A ecografia vascular é o método de escolha para detectar refluxo sanguíneo em veias específicas, principalmente com a utilização do mapeamento a cores do fluxo, sendo possível identificar com precisão a distribuição e a extensão do refluxo venoso 3 .

Dependendo da população estudada, a incidência de fontes de refluxo venoso superficial independentes do tronco das veias safenas pode variar de 10 a 43% 5,6 .

As principais fontes de refluxo independentes das veias safenas que devem ser pesquisadas são veias tributárias do arco posterior de perna, veias acessórias da coxa, veias da região inguinal (vulvares e glúteas), veias perfurantes na face lateral e posterior (veias do nervo ciático) de coxa e veias perfurantes na face medial, lateral e posterior (veia da fossa poplítea) do joelho e perna 5,7-11 .

O nosso estudo focou somente nas veias perfurantes independentes das veias safenas e identificou veias perfurantes na coxa, joelho e perna em 5,1%, 2,3% e 92,6% dos membros avaliados, respectivamente.

Com relação às veias perfurantes na coxa, no nosso estudo a grande maioria (70,8%) era insuficiente e 58,3% localizadas na região lateral da coxa. Gianesini et al. 12 avaliaram 2820 MMII e encontraram 26 veias perfurantes laterais na coxa insuficientes em 24 MMII, com 12 a 25 mm de profundidade, conectadas com as veias femoral, femoral profunda ou musculares.

No nosso estudo, foram identificadas somente sete (1,4%) veias perfurantes na região posterior do joelho. Da mesma forma, Delis et al. 11 avaliaram 818 MMII e detectaram veias perfurantes da fossa poplítea em 24 (2,9%) dos MMII, apresentando em 96% dos casos drenagem para veia poplítea em torno de 1,5 cm acima da prega poplítea.
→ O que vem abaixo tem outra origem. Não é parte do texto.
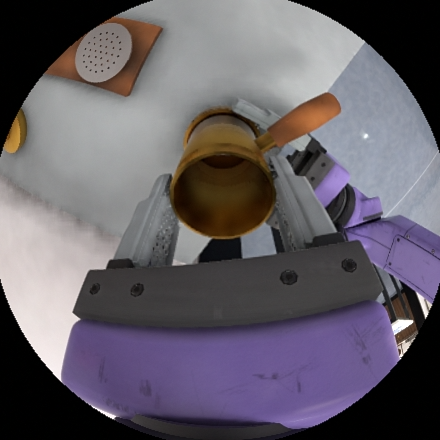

A maioria (92,6%) das veias perfurantes no nosso estudo foi identificada na perna, sendo 65% na região medial da perna, cuja função principal foi de drenar refluxo de veias tributárias. Somente 22% das veias perfurantes na perna apresentaram refluxo para veias tributárias. É importante destacar que veias perfurantes competentes com calibres inferiores a 3 mm foram excluídas do estudo por não apresentarem relevância clínica e serem de difícil detecção no exame físico.

Labropoulos et al. 13 estudaram 581 veias perfurantes em 103 membros de 75 pacientes com IVC e encontraram 28% (163) das veias com refluxo com calibre subfascial maior que 3,9 mm. Tanto as veias competentes quanto as com refluxo apresentaram menor calibre na coxa inferior, joelho, tornozelo e região anterior da perna.

Sandri et al. 14 estudaram 500 perfurantes de pacientes com varizes nos MMII, relacionando o calibre com a probabilidade de refluxo, e observaram que veias perfurantes com calibre igual ou superior a 3,5 mm na coxa ou perna estavam associadas a refluxo em mais de 90% dos casos.

No nosso estudo, considerando somente as veias perfurantes com refluxo na coxa, joelho e perna (25%) o calibre médio foi de 3,6 mm, 3,8 mm e 2,9 mm, respectivamente. Independentemente da localização, o calibre das veias perfurantes com refluxo variou entre 2 e 6,3 mm, com calibre médio de 3,5 mm, semelhante ao estudo de Sandri et al. 14 .

Os autores concluem que as veias perfurantes independentes das veias safenas são mais frequentes na perna, drenando refluxo de veias tributárias. Independentemente da localização, as veias perfurantes com refluxo apresentam calibre médio de 3,5 mm.